In punta di diritto, inoltre, secondo l'articolo 10 dello Statuto  "l'incarico al direttore può essere rinnovato, previa valutazione degli obiettivi conseguiti". 
Gli obiettivi conseguiti sono sotto gli occhi di tutti. I dati più recenti parlano di 640.816 visitatori dall'inizio dell'anno a oggi (erano state 655.574 nell'intero anno 2019). Da maggio, quando sono terminate le restrizioni-covid, l'affluenza s'è impennata, superando subito le presenze mensili del 2019, e da allora il trend è stato in crescita costante.
Quanto all'eventuale ulteriore rinnovo, la decisione spetta al CdA, nel quale l'unico rappresentante del governo è il presidente, nominato dal ministro della Cultura. 
L'anello debole, se vogliamo chiamarlo così, è appunto il presidente: Evelina Christillin ha iniziato il suo terzo mandato nel 2021, e scadrà a dicembre 2024. Un eventuale spoil system ad opera del governo dovrebbe slittare a quella data, poiché - almeno formalmente - Roma interviene soltanto sulla nomina del presidente.
In teoria un sistema c'è, se davvero Fratelli d'Italia intendesse dar seguito immediato alla promessa/minaccia di quattro anni fa: il nuovo ministro della Cultura potrebbe chiedere a Christillin di rimettere il proprio mandato, ricevuto dal precedente ministro Franceschini. In tal caso l'Egizio perderebbe non soltanto la presidente, ma anche il direttore: di fronte a un tale atto di forza sulla Christillin, con la quale costituisce una coppia inscindibile quanto vincente, Greco non rimarrebbe neppure un giorno in più, e toglierebbe immediatamente il disturbo.
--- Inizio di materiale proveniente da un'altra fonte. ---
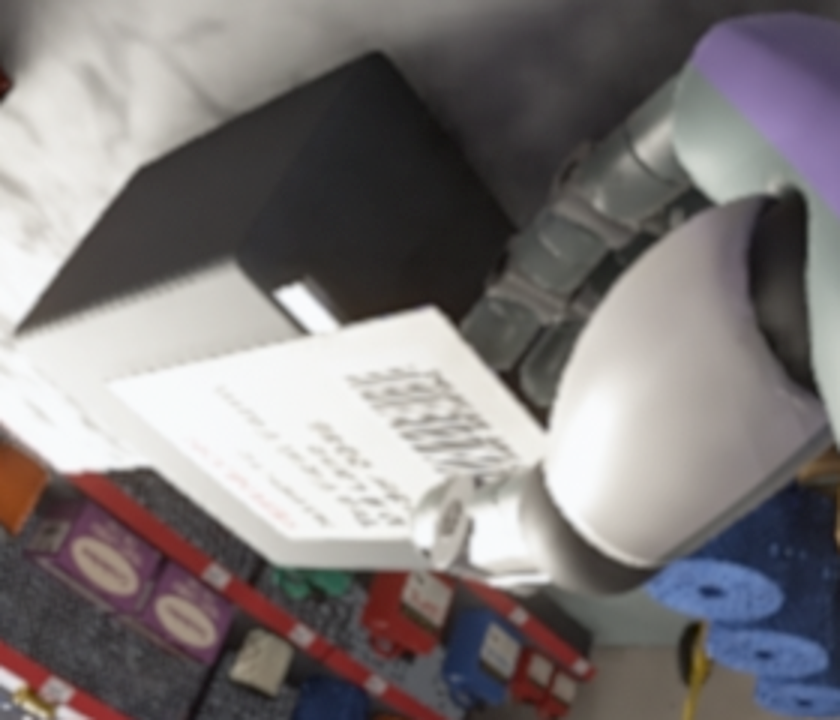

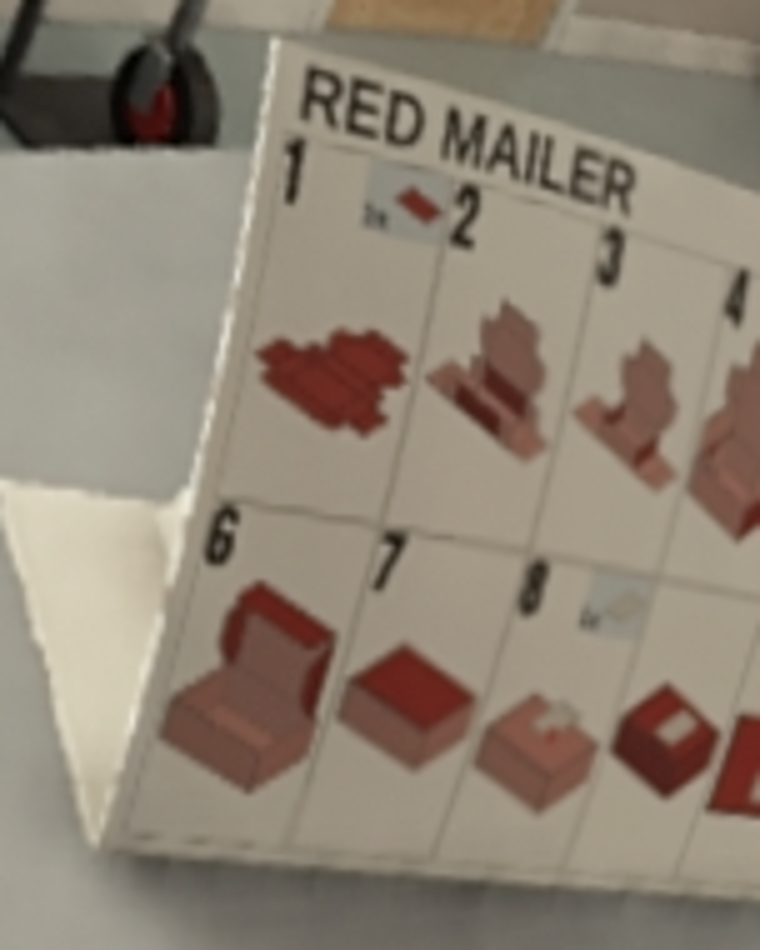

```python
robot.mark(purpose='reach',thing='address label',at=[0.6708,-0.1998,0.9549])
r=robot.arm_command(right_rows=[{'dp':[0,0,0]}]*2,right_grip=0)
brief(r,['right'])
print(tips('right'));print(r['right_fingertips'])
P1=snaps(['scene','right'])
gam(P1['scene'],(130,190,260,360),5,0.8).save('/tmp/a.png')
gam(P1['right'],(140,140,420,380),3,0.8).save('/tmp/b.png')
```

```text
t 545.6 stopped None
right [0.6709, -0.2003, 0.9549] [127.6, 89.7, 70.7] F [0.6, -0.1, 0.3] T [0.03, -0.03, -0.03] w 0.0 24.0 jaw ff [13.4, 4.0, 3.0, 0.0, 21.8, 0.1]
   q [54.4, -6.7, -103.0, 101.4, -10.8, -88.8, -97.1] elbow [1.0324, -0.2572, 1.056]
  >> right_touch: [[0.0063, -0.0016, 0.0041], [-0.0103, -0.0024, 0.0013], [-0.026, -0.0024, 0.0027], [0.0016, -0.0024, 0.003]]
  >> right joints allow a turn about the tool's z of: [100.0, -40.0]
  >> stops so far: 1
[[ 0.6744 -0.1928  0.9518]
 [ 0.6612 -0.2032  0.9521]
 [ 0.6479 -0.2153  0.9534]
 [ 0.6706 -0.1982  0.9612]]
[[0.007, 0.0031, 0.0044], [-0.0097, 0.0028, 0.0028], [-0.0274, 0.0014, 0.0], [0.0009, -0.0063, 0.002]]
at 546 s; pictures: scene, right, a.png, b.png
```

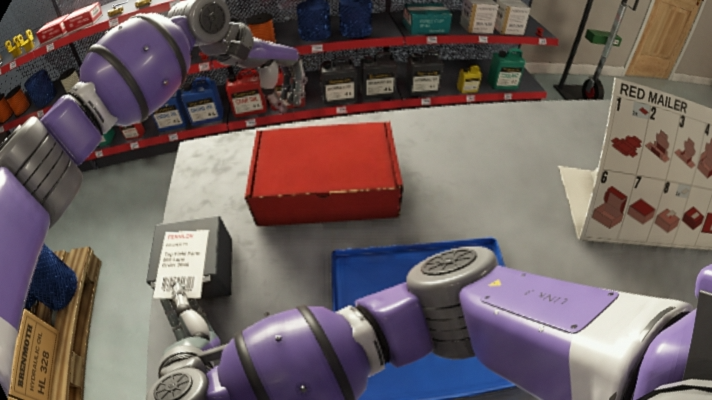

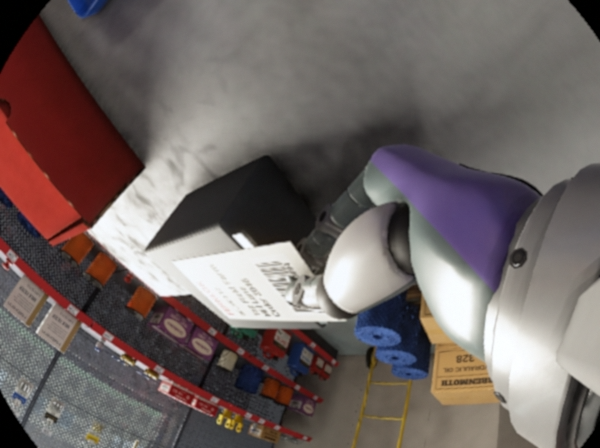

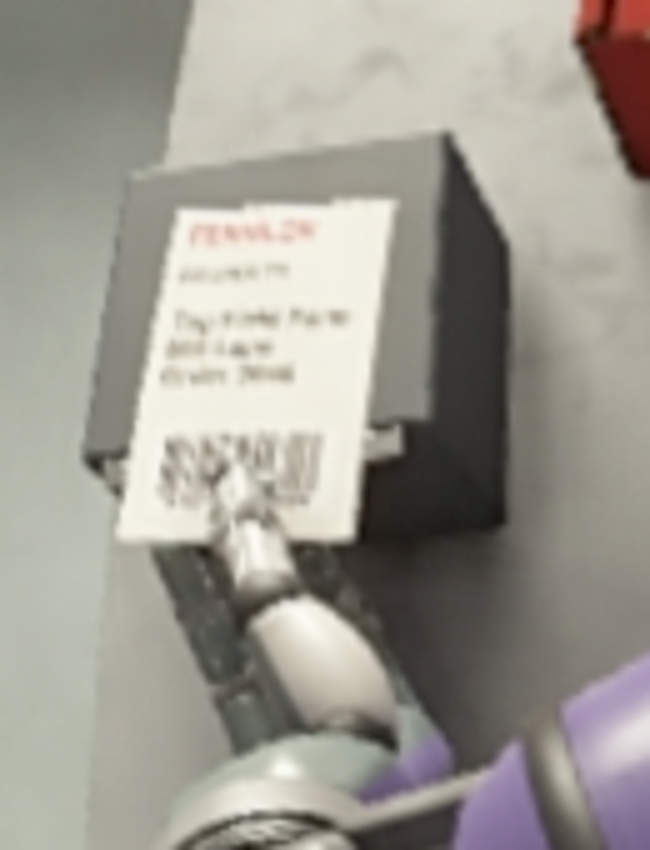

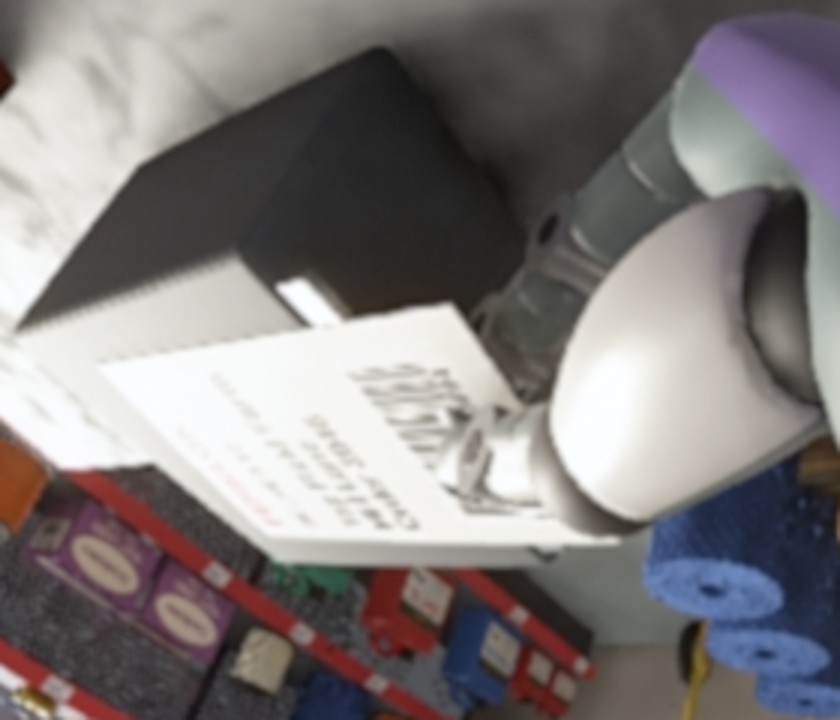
Una tale eventualità, per quanto ammissibile sul piano giuridico, creerebbe tuttavia una contraddizione interna con la stessa volontà manifestata da Fratelli d'Italia di "premiare il merito e non l'appartenenza ideologica"; ma soprattutto verrebbe vissuta a Torino come un attacco gratuito a un'istituzione che funziona brillantemente e che rappresenta per la città un asset primario sul piano turistico, economico e d'immagine.
Picconare una delle poche realtà museali torinesi in piena salute non porterebbe alcun vantaggio ai picconatori: non la punizione dei reprobi (Greco e Christillin se la passerebbero benissimo anche senza il Museo Egizio) bensì un danno al Museo (che senza Greco e Christillin non si sa come se la passerebbe).
Il pragmatismo di Giorgia Meloni è un dato di fatto, ed è talmente vasta la sproporzione fra danni e benefici di un eventuale ukase all'Egizio da far dubitare che la neo-premier - con tutte le gatte che si ritroverà da pelare - abbia la pur minima voglia di invischiarcisi per una questione di principio. A meno d'alzate d'ingegno di qualche zelota zelante, è probabile che la "promessa elettorale" del 2018 non verrà mantenuta nel 2022. Se un minimo di buonsenso è rimasto nella classe politica italiana, nulla cambierà all'Egizio almeno fino alle celebrazioni del bicentenario del 2025. Poi sarà ciò che dovrà essere.